THIS debut novel, originally published in Italian, is an exhilarating search for meaning and renewal. When Alex, a successful architect, embarks alone on a sea voyage of self-discovery, he meets a beautiful, mysterious woman who enflames his imagination and fills his sails with renewed dreams.
NOVEL EXCERPT
It's foggy, but now and again sharp bands of golden light appear. A patch of sky breaks through, then more fog, sky, rays of light.
How strange!
It's like seeking, finding, thinking, building enthusiasm and thinking it over again.
Walking along the beach in such a mood induces you to reflect upon the experience of a lifetime, all concentrated in the few hours of one morning.

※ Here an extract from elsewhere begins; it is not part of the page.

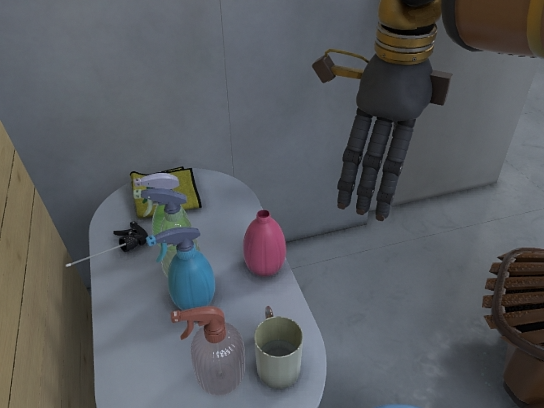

This is what he thought after leaning his bike up against the trunk of a palm behind the low dune, heading south on foot, wherever the beach might take him. Every so often he would pick up a shell or a piece of one, examine it and toss it away after considering how destiny drags things and men over this world at will. But what is the will of destiny?
Difficult question.
Perhaps he could have asked the sky, but just then more fog rolled in and the sky could not be seen. The fog, of course, would make no answer—it only steals away thoughts and hides them who knows where. Yet he knew those thoughts were real; he felt them living inside of him. He had the sensation that they were doggedly trying to get out. But it was foggy outside, and this lack of a clear-cut dimension may have discouraged them—coming out could mean being stolen
away and hidden.
Hidden where?
In reality, he thought, it's not the fog that hides thoughts, but man—in his desire that they be buried in the sand, where they are safe and strike no fear in the world. The sand, though, is rife with creatures that dig holes of every shape and size. And no matter how microscopic those openings may be, thoughts manage to escape in tiny haggard groups; wet and chilled as they are, they feel weak and somewhat confused. Thus it will take them quite a while to reorganize and find the strength to set off and circulate throughout the world.
Their tribulations are not over, however, because the world, seeing what bad shape they are in, does not immediately take them into consideration. It takes years and centuries for the world to note their presence, assess them and, lastly, to recognize them as an integral part of itself.
“Look how many things you can figure out on the beach as the sun rises warm and slow and clears the fog.”